Question

From the data, what is the rate law for the reaction? `"CHCl"_3(g) + "Cl"_2(g) -> "CCl"_4(g) + "HCl"(g)`

The following concentrations are in `"M"`.

`ul(["CHCl"_3]" "" "["Cl"_2]" "" "r(t)("M/s"))`
`0.010" "" "" "0.010" "" "0.0035`
`0.020" "" "" "0.010" "" "0.0069`
`0.020" "" "" "0.020" "" "0.0098`
`0.040" "" "" "0.040" "" "0.0270`

Answer 1

The orders are `1` for `"CHCl"_3` and `1/2` for `"Cl"_2`, so the rate law would be:

`r(t) = k["CHCl"_3]["Cl"_2]^"1/2"`

---

You'll always want to write out a general rate law for the problem to keep track of what you're solving for:

`r(t) = k["CHCl"_3]^m["Cl"_2]^n`

where:

• `r(t)` is the initial rate of reaction.
• `k` is the rate constant in the appropriate units.
• `[" "]` is the molar concentration of a reactant.
• `m` and `n` are the reaction orders for only `"CHCl"_3` and only `"Cl"_2`, respectively.

The usual way to find the order for one reactant is to pick two trials where the concentration of the other reactant stays constant.

• If you want the order for `"CHCl"_3`, you'll have to pick trials `1` and `2`, where `["Cl"_2]` stays constant.

• If you want the order for `"Cl"_2`, you'll have to pick trials `2` and `3`, where `["CHCl"_3]` stays constant.

(We will of course, then, label the first row of data as trial `1`, the second row as trial `2`, and so on.)

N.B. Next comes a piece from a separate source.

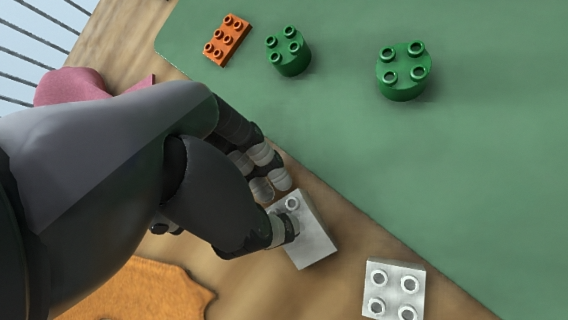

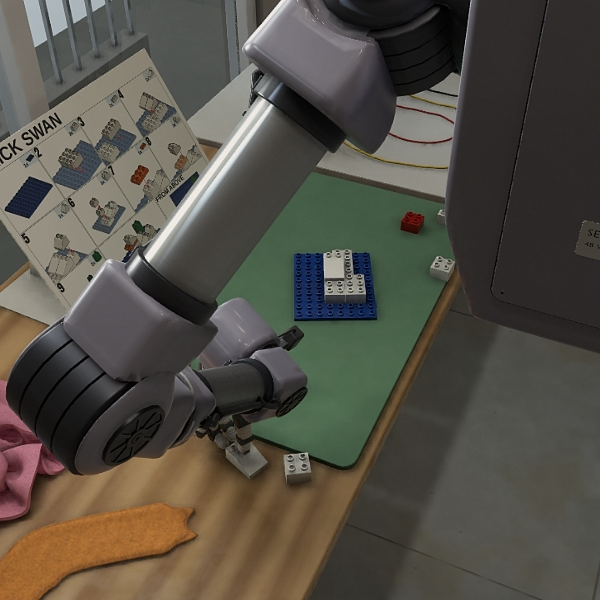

And you then take the ratio of the rates vs. the ratio of the concentrations.

ORDER FOR `bb("CHCl"_3)`

The rate constant stays the same for the same reaction at the same temperature. Here's how you could do it in general, and we'll simplify the case afterwards.

`(r_2(t))/(r_1(t)) = cancel(k/k) (["CHCl"_3]_2^m)/(["CHCl"_3]_1^m)cancel((("Cl"_2]_2^n)/(["Cl"_2]_1^n))^(1)`

We crossed out the ratio of `"Cl"_2` concentrations, because as we said, `["Cl"_2]_1 = ["Cl"_2]_2 = "0.010 M"`, and `1^n = 1` no matter what finite `n` we have.

It is then convenient to take the `log` of both sides to solve for `m`.

`log((r_2(t))/(r_1(t))) = log((["CHCl"_3]_2)/(["CHCl"_3]_1))^m`

`= mlog((["CHCl"_3]_2)/(["CHCl"_3]_1))`

Therefore, the order for `"CHCl"_3`, for any `m` (decimal or integer), is:

`barul(stackrel(" ")(|" "m = log((r_2(t))/(r_1(t)))/log((["CHCl"_3]_2)/(["CHCl"_3]_1))" ")|)`

The numbers here happen to be nice, and `m` should end up being a whole number. The order for `"CHCl"_3` is:

`bbm = log(0.0069/0.0035)/log(0.020/0.010) = 0.2948/(0.3010) ~~ bb1`

In a case like this with nice numbers, we could have stopped and skipped past using logarithms:

`((r_2(t))/(r_1(t))) = ((["CHCl"_3]_2)/(["CHCl"_3]_1))^m`

`=> "0.0069 M/s"/"0.0035 M/s" = ("0.020 M"/"0.010 M")^m`

`=> 1.971 = 2^m`

And we can then see that `color(blue)ulbb(m ~~ 1)` just from that.

So, the reaction is first order for `"CHCl"_3`.

ORDER FOR `bb("Cl"_2)`

We'll first try it the easy way here, now that you see the more general way to do it. The more rigorous way, which is meant for decimal orders, gives:

`barul(stackrel(" ")(|" "n = log((r_3(t))/(r_2(t)))/log((["Cl"_2]_3)/(["Cl"_2]_2))" ")|)`

We compare trials `2` and `3` to get:

`=> "0.0098 M/s"/"0.0069 M/s" = ("0.020 M"/"0.010 M")^n`

`1.42 = 2^n`

This actually looks close to `1.414`, which is `sqrt2`, so `color(blue)bbul(n ~~ 1/2)` since `x^"1/2" = sqrtx`.

If you don't see that right away, you can do it the more rigorous way:

`n = log(0.0098/0.0069)/log(0.020/0.010) = 0.1524/0.3010`

`= 0.5063 ~~ 1/2`

and you again get that the reaction is half-order for `"Cl"_2`.